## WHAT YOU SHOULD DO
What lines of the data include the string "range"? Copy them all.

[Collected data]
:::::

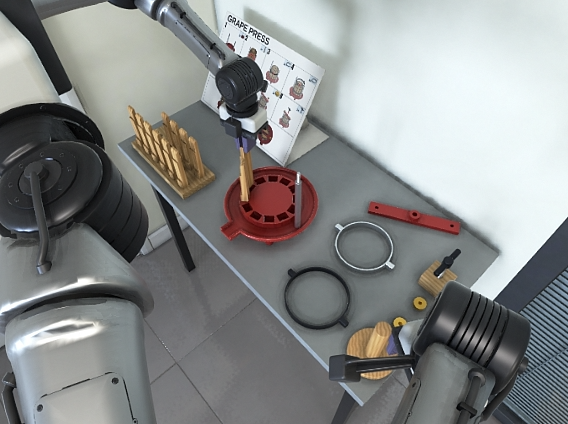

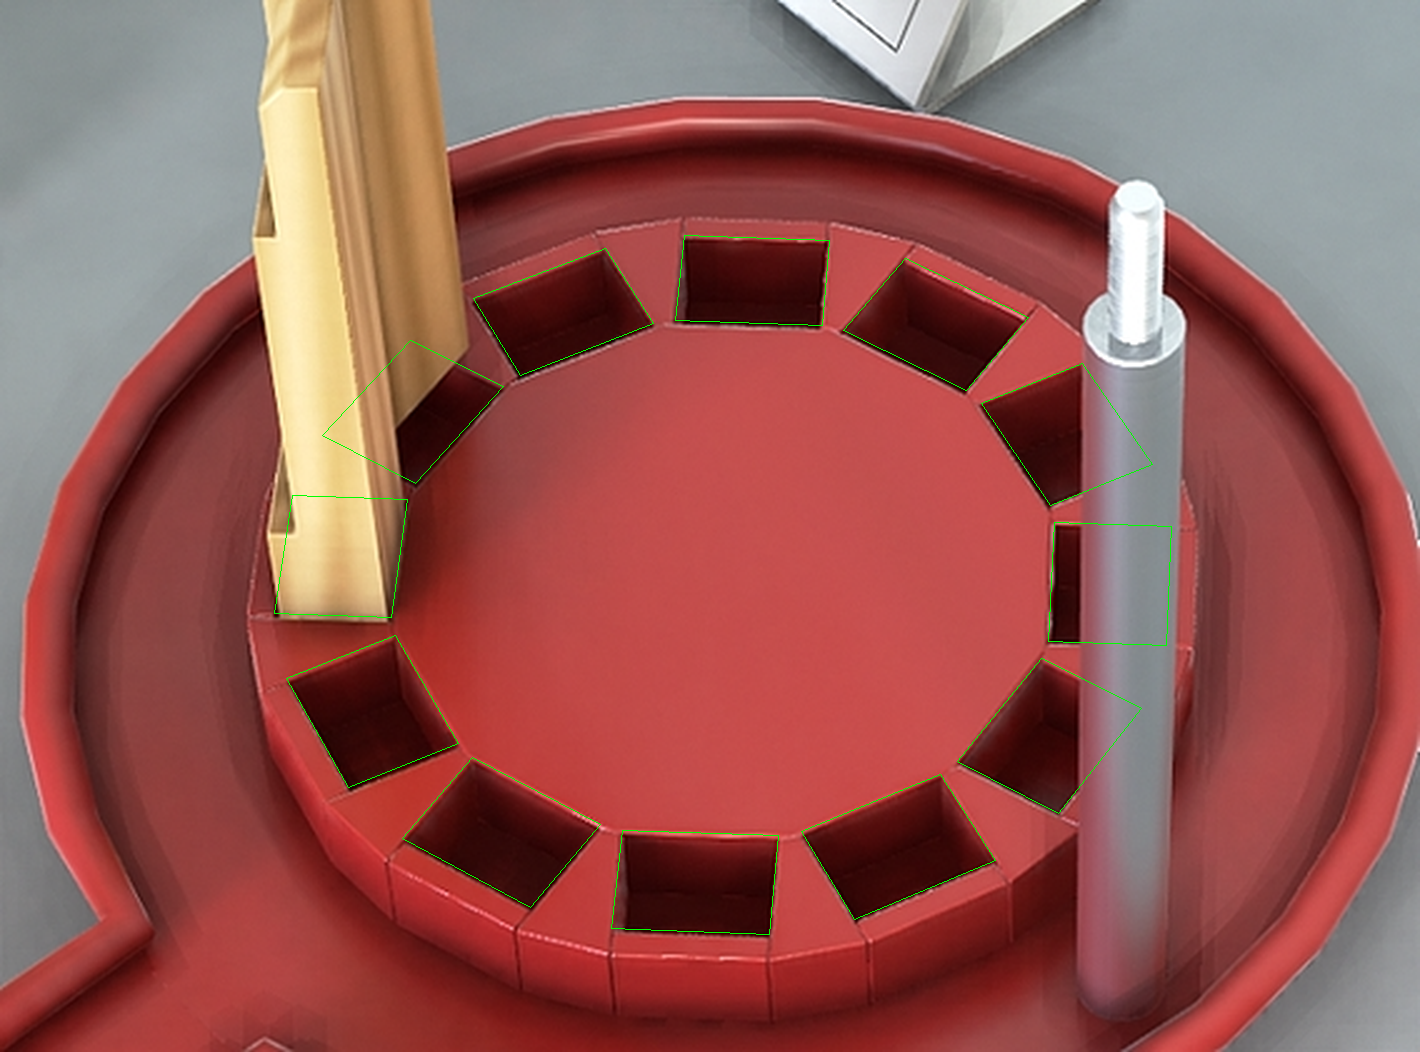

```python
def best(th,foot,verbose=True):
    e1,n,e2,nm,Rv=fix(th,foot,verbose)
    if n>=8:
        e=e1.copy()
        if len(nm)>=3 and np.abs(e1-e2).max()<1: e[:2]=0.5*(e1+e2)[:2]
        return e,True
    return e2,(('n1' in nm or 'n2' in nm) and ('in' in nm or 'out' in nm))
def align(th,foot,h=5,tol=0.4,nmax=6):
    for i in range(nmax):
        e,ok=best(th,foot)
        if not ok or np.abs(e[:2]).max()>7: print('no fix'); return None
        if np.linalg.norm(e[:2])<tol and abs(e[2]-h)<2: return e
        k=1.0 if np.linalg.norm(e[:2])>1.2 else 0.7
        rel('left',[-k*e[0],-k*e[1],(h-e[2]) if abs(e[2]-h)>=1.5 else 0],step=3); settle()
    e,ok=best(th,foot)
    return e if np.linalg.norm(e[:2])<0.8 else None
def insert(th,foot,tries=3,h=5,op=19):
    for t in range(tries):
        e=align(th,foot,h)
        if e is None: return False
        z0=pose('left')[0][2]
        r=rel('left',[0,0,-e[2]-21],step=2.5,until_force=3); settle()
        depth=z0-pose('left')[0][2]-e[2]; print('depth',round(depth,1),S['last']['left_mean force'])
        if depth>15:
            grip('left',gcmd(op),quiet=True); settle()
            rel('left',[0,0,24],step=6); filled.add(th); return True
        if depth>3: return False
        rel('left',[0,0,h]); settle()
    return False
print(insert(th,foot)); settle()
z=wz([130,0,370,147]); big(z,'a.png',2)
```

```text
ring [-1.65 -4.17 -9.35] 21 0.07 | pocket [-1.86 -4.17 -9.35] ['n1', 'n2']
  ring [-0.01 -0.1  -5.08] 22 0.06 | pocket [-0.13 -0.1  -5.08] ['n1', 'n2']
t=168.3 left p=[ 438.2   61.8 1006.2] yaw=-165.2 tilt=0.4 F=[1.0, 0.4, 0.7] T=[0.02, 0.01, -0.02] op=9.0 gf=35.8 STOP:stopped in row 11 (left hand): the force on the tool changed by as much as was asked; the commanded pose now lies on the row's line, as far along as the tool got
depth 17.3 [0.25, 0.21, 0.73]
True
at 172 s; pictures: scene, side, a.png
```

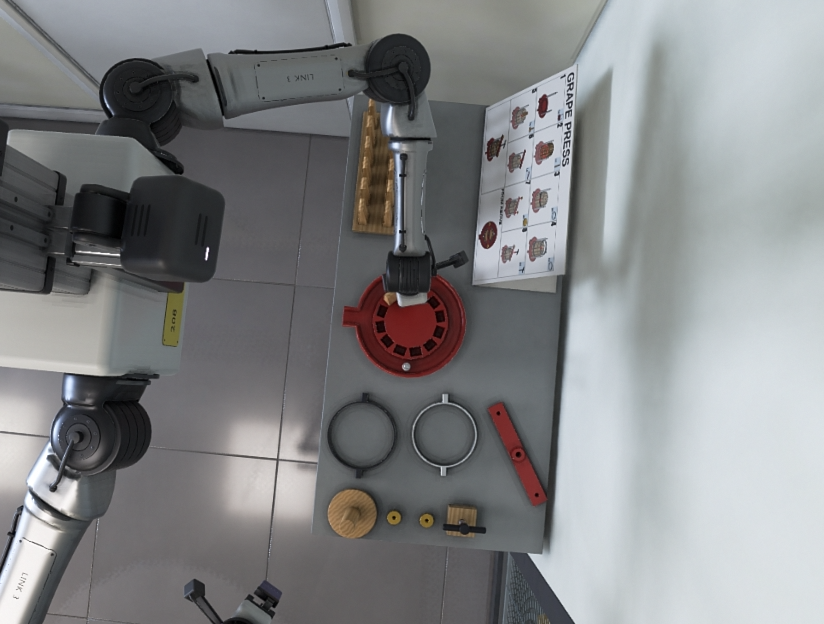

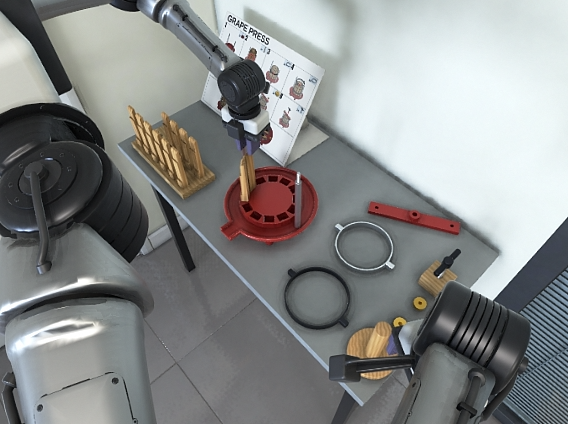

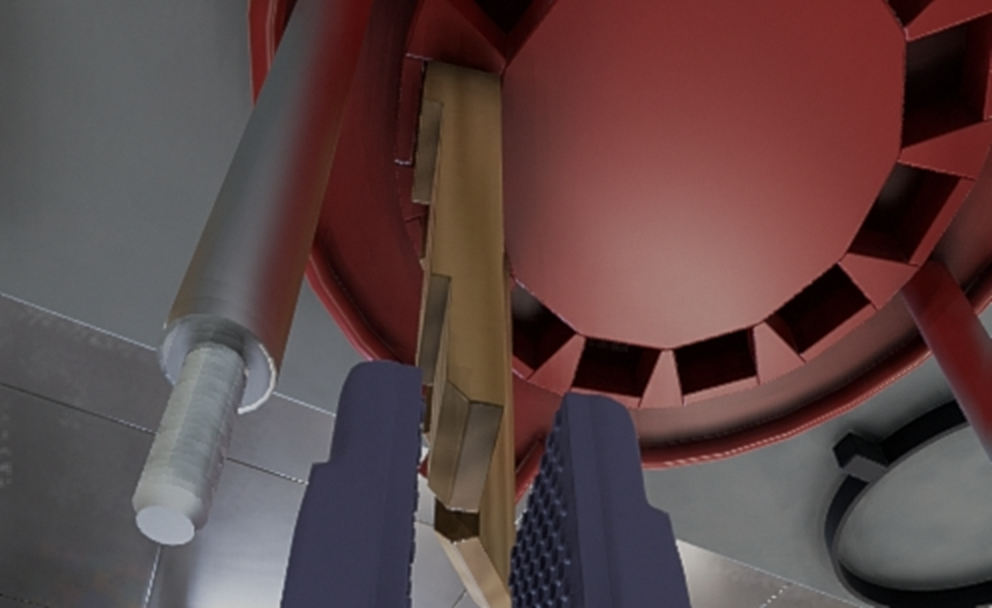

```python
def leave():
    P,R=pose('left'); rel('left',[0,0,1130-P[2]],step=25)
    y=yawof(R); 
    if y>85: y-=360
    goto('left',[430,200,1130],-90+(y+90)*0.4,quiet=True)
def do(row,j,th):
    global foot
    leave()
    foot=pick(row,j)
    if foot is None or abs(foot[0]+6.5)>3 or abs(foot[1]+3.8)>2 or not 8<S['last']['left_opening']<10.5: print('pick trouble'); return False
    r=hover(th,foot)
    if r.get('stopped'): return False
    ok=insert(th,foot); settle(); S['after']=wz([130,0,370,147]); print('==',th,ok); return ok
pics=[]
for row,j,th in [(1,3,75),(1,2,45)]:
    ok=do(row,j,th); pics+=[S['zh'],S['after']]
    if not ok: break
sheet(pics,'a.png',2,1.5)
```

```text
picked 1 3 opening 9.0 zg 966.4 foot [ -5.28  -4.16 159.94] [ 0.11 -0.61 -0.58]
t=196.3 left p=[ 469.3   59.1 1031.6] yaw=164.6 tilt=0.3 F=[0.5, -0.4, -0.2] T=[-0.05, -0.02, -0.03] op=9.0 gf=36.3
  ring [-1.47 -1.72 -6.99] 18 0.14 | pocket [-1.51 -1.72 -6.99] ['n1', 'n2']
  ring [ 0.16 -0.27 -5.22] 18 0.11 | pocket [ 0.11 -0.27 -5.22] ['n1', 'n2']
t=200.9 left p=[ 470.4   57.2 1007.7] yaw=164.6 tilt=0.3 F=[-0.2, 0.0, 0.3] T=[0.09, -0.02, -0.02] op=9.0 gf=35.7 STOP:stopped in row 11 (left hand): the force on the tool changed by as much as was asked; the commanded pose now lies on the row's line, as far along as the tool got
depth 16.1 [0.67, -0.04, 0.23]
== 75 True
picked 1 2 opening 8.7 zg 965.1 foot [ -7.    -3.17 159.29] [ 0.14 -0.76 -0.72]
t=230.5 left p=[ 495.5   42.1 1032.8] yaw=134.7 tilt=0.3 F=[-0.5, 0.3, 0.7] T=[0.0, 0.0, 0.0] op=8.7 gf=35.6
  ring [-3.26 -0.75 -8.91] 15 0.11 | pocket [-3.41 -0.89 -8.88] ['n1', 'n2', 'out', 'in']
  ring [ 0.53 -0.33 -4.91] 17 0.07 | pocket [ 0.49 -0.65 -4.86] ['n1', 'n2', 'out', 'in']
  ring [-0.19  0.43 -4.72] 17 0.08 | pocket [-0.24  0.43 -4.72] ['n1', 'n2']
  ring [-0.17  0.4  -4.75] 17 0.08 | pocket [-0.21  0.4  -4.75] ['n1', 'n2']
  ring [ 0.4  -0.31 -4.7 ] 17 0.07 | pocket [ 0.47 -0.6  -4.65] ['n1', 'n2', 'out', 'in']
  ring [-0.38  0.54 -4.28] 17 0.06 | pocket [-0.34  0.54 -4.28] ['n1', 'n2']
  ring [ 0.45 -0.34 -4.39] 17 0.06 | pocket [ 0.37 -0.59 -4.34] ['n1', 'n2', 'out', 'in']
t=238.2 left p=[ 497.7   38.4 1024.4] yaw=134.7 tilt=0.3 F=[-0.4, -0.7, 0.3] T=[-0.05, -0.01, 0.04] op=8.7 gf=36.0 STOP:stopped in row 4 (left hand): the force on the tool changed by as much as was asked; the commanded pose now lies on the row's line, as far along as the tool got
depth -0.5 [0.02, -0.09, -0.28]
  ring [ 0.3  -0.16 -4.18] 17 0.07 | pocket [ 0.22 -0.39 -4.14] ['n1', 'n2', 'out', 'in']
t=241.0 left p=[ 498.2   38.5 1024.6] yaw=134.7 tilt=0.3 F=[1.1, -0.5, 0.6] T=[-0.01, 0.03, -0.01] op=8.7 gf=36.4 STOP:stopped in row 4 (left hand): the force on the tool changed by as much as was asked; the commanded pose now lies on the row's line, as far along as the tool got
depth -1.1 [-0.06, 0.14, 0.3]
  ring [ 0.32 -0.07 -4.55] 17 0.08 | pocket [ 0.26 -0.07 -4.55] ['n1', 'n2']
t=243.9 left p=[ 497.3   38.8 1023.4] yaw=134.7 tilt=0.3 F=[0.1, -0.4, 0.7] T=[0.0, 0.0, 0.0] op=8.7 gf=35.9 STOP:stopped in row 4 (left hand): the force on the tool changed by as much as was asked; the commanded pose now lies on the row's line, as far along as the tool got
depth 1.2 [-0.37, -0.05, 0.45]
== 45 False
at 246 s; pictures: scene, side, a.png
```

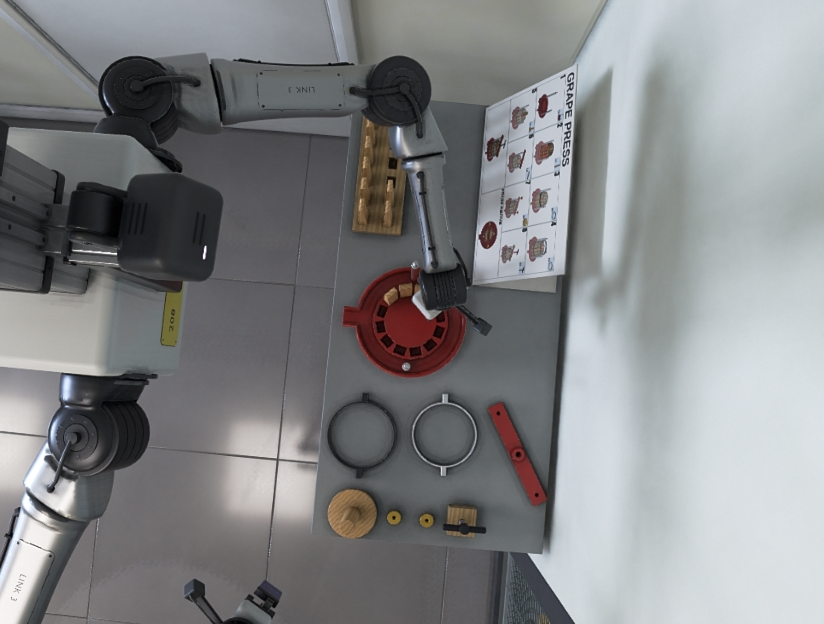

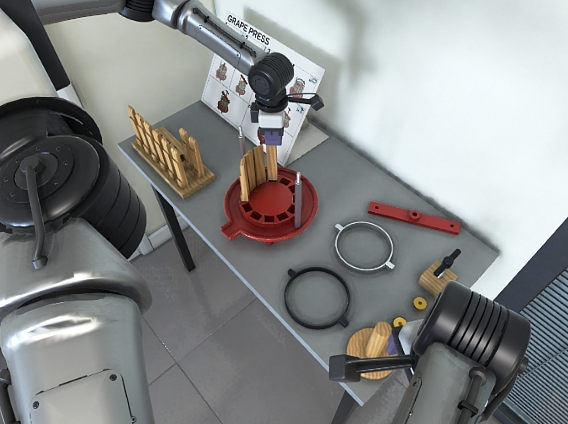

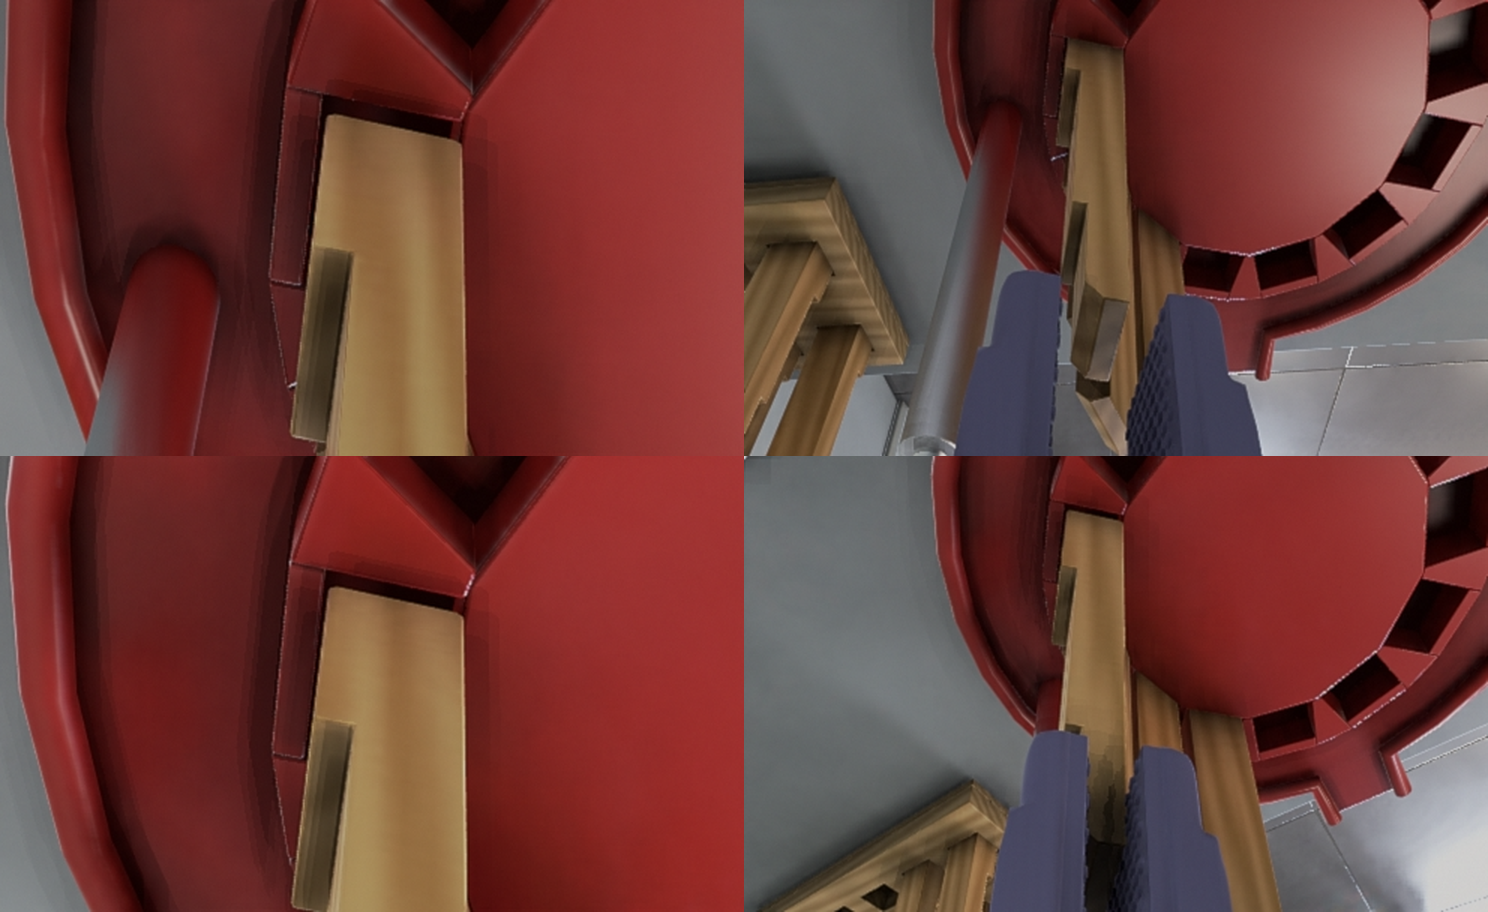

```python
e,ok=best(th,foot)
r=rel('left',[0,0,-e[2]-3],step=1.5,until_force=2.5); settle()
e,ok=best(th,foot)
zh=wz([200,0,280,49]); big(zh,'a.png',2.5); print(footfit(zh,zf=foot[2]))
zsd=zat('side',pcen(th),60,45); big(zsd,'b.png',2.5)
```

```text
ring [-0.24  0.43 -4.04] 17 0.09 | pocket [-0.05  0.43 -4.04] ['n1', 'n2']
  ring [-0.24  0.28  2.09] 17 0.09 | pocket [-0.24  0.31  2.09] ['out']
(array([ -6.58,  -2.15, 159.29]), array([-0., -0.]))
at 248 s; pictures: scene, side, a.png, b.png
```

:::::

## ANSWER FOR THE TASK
    for i in range(nmax):
    for t in range(tries):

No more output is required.